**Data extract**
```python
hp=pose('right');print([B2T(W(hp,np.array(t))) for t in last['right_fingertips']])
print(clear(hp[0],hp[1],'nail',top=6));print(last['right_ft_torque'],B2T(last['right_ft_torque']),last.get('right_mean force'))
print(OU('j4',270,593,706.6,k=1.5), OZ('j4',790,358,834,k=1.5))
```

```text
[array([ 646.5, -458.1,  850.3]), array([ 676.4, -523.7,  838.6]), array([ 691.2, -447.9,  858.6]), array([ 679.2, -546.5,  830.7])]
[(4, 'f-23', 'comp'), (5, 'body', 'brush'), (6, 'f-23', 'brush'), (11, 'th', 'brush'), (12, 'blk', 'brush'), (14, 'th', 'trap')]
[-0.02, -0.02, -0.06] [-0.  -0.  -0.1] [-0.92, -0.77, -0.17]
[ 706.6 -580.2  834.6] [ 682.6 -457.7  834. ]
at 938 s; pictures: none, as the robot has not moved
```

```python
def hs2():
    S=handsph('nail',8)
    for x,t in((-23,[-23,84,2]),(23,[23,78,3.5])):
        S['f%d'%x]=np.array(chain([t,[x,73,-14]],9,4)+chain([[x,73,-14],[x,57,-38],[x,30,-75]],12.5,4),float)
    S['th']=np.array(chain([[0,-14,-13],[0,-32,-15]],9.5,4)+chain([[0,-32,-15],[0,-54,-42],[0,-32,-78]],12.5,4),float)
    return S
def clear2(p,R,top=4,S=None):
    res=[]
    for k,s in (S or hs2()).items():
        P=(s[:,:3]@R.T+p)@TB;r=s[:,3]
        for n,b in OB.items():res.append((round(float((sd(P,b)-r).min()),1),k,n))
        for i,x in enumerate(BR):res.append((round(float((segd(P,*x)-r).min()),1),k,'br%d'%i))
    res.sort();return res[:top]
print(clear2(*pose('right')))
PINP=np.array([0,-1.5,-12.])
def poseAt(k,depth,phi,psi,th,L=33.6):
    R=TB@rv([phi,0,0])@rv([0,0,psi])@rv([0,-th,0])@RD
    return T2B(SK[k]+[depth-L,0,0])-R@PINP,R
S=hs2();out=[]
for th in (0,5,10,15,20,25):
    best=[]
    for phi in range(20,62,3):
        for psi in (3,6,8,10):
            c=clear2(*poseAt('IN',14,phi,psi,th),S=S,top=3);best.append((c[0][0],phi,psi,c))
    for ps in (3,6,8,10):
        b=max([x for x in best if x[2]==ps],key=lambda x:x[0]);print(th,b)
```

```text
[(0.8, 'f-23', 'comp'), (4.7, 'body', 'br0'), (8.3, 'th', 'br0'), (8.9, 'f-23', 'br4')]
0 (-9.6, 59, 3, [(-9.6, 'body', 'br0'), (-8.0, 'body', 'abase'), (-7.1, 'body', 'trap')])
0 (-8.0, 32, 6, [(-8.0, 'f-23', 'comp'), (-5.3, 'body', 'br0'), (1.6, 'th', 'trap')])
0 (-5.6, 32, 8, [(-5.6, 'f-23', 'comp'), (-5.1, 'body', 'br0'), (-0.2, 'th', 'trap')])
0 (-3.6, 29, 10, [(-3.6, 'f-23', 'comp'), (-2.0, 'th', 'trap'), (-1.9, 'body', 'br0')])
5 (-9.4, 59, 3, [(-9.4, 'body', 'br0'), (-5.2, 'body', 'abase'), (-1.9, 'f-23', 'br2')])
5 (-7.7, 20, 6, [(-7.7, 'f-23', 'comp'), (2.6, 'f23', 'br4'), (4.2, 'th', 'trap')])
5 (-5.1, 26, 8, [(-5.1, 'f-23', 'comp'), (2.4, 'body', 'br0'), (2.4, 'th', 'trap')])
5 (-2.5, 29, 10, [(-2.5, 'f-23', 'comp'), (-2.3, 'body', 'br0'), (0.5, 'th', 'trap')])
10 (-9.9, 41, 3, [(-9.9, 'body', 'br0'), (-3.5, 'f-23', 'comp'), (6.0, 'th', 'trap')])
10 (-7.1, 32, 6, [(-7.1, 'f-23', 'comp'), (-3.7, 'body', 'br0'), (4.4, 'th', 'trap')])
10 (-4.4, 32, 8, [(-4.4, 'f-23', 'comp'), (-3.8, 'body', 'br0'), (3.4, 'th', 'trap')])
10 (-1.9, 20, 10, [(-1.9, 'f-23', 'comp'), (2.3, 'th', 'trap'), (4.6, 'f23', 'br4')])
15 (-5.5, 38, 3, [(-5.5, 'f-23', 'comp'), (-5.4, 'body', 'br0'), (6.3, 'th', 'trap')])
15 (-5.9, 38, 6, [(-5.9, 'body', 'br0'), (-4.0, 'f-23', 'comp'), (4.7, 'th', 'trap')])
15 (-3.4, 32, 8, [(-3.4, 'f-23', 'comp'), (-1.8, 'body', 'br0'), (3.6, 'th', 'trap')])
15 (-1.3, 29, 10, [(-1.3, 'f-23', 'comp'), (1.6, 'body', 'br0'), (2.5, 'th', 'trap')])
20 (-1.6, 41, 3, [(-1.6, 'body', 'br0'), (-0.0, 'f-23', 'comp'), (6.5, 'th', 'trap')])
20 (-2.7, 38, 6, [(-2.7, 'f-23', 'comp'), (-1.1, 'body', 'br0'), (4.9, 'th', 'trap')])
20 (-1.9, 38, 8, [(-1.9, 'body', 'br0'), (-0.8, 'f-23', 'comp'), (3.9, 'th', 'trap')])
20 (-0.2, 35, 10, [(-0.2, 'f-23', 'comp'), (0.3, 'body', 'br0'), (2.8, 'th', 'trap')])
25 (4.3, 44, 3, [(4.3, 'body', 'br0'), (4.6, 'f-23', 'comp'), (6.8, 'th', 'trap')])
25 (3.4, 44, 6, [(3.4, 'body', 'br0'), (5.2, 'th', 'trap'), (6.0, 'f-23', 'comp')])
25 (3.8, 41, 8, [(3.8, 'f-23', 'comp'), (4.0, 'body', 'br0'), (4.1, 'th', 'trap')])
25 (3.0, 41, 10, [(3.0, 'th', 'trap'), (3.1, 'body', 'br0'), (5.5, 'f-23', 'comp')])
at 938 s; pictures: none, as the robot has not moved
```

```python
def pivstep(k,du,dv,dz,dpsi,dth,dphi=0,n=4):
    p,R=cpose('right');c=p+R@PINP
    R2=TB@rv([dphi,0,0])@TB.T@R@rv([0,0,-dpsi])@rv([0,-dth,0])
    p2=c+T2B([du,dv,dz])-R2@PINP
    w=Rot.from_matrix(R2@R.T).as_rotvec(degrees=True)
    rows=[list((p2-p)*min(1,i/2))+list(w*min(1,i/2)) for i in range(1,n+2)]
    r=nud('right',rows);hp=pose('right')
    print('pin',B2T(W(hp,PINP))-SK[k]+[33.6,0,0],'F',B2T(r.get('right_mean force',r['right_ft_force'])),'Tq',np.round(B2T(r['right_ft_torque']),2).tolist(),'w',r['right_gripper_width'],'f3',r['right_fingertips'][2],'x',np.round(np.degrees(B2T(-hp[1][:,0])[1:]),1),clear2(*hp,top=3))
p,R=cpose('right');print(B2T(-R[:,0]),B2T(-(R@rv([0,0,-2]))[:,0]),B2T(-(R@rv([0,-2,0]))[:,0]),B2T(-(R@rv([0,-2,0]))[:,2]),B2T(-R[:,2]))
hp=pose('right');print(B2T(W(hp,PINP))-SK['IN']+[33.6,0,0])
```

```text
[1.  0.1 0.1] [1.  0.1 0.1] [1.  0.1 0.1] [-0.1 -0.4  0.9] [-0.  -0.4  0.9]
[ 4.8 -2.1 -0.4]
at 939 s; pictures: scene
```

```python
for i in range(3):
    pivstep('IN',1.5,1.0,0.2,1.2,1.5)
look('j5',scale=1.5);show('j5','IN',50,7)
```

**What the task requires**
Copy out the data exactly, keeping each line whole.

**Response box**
```python
hp=pose('right');print([B2T(W(hp,np.array(t))) for t in last['right_fingertips']])
print(clear(hp[0],hp[1],'nail',top=6));print(last['right_ft_torque'],B2T(last['right_ft_torque']),last.get('right_mean force'))
print(OU('j4',270,593,706.6,k=1.5), OZ('j4',790,358,834,k=1.5))
```

```text
[array([ 646.5, -458.1,  850.3]), array([ 676.4, -523.7,  838.6]), array([ 691.2, -447.9,  858.6]), array([ 679.2, -546.5,  830.7])]
[(4, 'f-23', 'comp'), (5, 'body', 'brush'), (6, 'f-23', 'brush'), (11, 'th', 'brush'), (12, 'blk', 'brush'), (14, 'th', 'trap')]
[-0.02, -0.02, -0.06] [-0.  -0.  -0.1] [-0.92, -0.77, -0.17]
[ 706.6 -580.2  834.6] [ 682.6 -457.7  834. ]
at 938 s; pictures: none, as the robot has not moved
```

```python
def hs2():
    S=handsph('nail',8)
    for x,t in((-23,[-23,84,2]),(23,[23,78,3.5])):
        S['f%d'%x]=np.array(chain([t,[x,73,-14]],9,4)+chain([[x,73,-14],[x,57,-38],[x,30,-75]],12.5,4),float)
    S['th']=np.array(chain([[0,-14,-13],[0,-32,-15]],9.5,4)+chain([[0,-32,-15],[0,-54,-42],[0,-32,-78]],12.5,4),float)
    return S
def clear2(p,R,top=4,S=None):
    res=[]
    for k,s in (S or hs2()).items():
        P=(s[:,:3]@R.T+p)@TB;r=s[:,3]
        for n,b in OB.items():res.append((round(float((sd(P,b)-r).min()),1),k,n))
        for i,x in enumerate(BR):res.append((round(float((segd(P,*x)-r).min()),1),k,'br%d'%i))
    res.sort();return res[:top]
print(clear2(*pose('right')))
PINP=np.array([0,-1.5,-12.])
def poseAt(k,depth,phi,psi,th,L=33.6):
    R=TB@rv([phi,0,0])@rv([0,0,psi])@rv([0,-th,0])@RD
    return T2B(SK[k]+[depth-L,0,0])-R@PINP,R
S=hs2();out=[]
for th in (0,5,10,15,20,25):
    best=[]
    for phi in range(20,62,3):
        for psi in (3,6,8,10):
            c=clear2(*poseAt('IN',14,phi,psi,th),S=S,top=3);best.append((c[0][0],phi,psi,c))
    for ps in (3,6,8,10):
        b=max([x for x in best if x[2]==ps],key=lambda x:x[0]);print(th,b)
```

```text
[(0.8, 'f-23', 'comp'), (4.7, 'body', 'br0'), (8.3, 'th', 'br0'), (8.9, 'f-23', 'br4')]
0 (-9.6, 59, 3, [(-9.6, 'body', 'br0'), (-8.0, 'body', 'abase'), (-7.1, 'body', 'trap')])
0 (-8.0, 32, 6, [(-8.0, 'f-23', 'comp'), (-5.3, 'body', 'br0'), (1.6, 'th', 'trap')])
0 (-5.6, 32, 8, [(-5.6, 'f-23', 'comp'), (-5.1, 'body', 'br0'), (-0.2, 'th', 'trap')])
0 (-3.6, 29, 10, [(-3.6, 'f-23', 'comp'), (-2.0, 'th', 'trap'), (-1.9, 'body', 'br0')])
5 (-9.4, 59, 3, [(-9.4, 'body', 'br0'), (-5.2, 'body', 'abase'), (-1.9, 'f-23', 'br2')])
5 (-7.7, 20, 6, [(-7.7, 'f-23', 'comp'), (2.6, 'f23', 'br4'), (4.2, 'th', 'trap')])
5 (-5.1, 26, 8, [(-5.1, 'f-23', 'comp'), (2.4, 'body', 'br0'), (2.4, 'th', 'trap')])
5 (-2.5, 29, 10, [(-2.5, 'f-23', 'comp'), (-2.3, 'body', 'br0'), (0.5, 'th', 'trap')])
10 (-9.9, 41, 3, [(-9.9, 'body', 'br0'), (-3.5, 'f-23', 'comp'), (6.0, 'th', 'trap')])
10 (-7.1, 32, 6, [(-7.1, 'f-23', 'comp'), (-3.7, 'body', 'br0'), (4.4, 'th', 'trap')])
10 (-4.4, 32, 8, [(-4.4, 'f-23', 'comp'), (-3.8, 'body', 'br0'), (3.4, 'th', 'trap')])
10 (-1.9, 20, 10, [(-1.9, 'f-23', 'comp'), (2.3, 'th', 'trap'), (4.6, 'f23', 'br4')])
15 (-5.5, 38, 3, [(-5.5, 'f-23', 'comp'), (-5.4, 'body', 'br0'), (6.3, 'th', 'trap')])
15 (-5.9, 38, 6, [(-5.9, 'body', 'br0'), (-4.0, 'f-23', 'comp'), (4.7, 'th', 'trap')])
15 (-3.4, 32, 8, [(-3.4, 'f-23', 'comp'), (-1.8, 'body', 'br0'), (3.6, 'th', 'trap')])
15 (-1.3, 29, 10, [(-1.3, 'f-23', 'comp'), (1.6, 'body', 'br0'), (2.5, 'th', 'trap')])
20 (-1.6, 41, 3, [(-1.6, 'body', 'br0'), (-0.0, 'f-23', 'comp'), (6.5, 'th', 'trap')])
20 (-2.7, 38, 6, [(-2.7, 'f-23', 'comp'), (-1.1, 'body', 'br0'), (4.9, 'th', 'trap')])
20 (-1.9, 38, 8, [(-1.9, 'body', 'br0'), (-0.8, 'f-23', 'comp'), (3.9, 'th', 'trap')])
20 (-0.2, 35, 10, [(-0.2, 'f-23', 'comp'), (0.3, 'body', 'br0'), (2.8, 'th', 'trap')])
25 (4.3, 44, 3, [(4.3, 'body', 'br0'), (4.6, 'f-23', 'comp'), (6.8, 'th', 'trap')])
25 (3.4, 44, 6, [(3.4, 'body', 'br0'), (5.2, 'th', 'trap'), (6.0, 'f-23', 'comp')])
25 (3.8, 41, 8, [(3.8, 'f-23', 'comp'), (4.0, 'body', 'br0'), (4.1, 'th', 'trap')])
25 (3.0, 41, 10, [(3.0, 'th', 'trap'), (3.1, 'body', 'br0'), (5.5, 'f-23', 'comp')])
at 938 s; pictures: none, as the robot has not moved
```

```python
def pivstep(k,du,dv,dz,dpsi,dth,dphi=0,n=4):
    p,R=cpose('right');c=p+R@PINP
    R2=TB@rv([dphi,0,0])@TB.T@R@rv([0,0,-dpsi])@rv([0,-dth,0])
    p2=c+T2B([du,dv,dz])-R2@PINP
    w=Rot.from_matrix(R2@R.T).as_rotvec(degrees=True)
    rows=[list((p2-p)*min(1,i/2))+list(w*min(1,i/2)) for i in range(1,n+2)]
    r=nud('right',rows);hp=pose('right')
    print('pin',B2T(W(hp,PINP))-SK[k]+[33.6,0,0],'F',B2T(r.get('right_mean force',r['right_ft_force'])),'Tq',np.round(B2T(r['right_ft_torque']),2).tolist(),'w',r['right_gripper_width'],'f3',r['right_fingertips'][2],'x',np.round(np.degrees(B2T(-hp[1][:,0])[1:]),1),clear2(*hp,top=3))
p,R=cpose('right');print(B2T(-R[:,0]),B2T(-(R@rv([0,0,-2]))[:,0]),B2T(-(R@rv([0,-2,0]))[:,0]),B2T(-(R@rv([0,-2,0]))[:,2]),B2T(-R[:,2]))
hp=pose('right');print(B2T(W(hp,PINP))-SK['IN']+[33.6,0,0])
```

```text
[1.  0.1 0.1] [1.  0.1 0.1] [1.  0.1 0.1] [-0.1 -0.4  0.9] [-0.  -0.4  0.9]
[ 4.8 -2.1 -0.4]
at 939 s; pictures: scene
```

```python
for i in range(3):
    pivstep('IN',1.5,1.0,0.2,1.2,1.5)
look('j5',scale=1.5);show('j5','IN',50,7)
```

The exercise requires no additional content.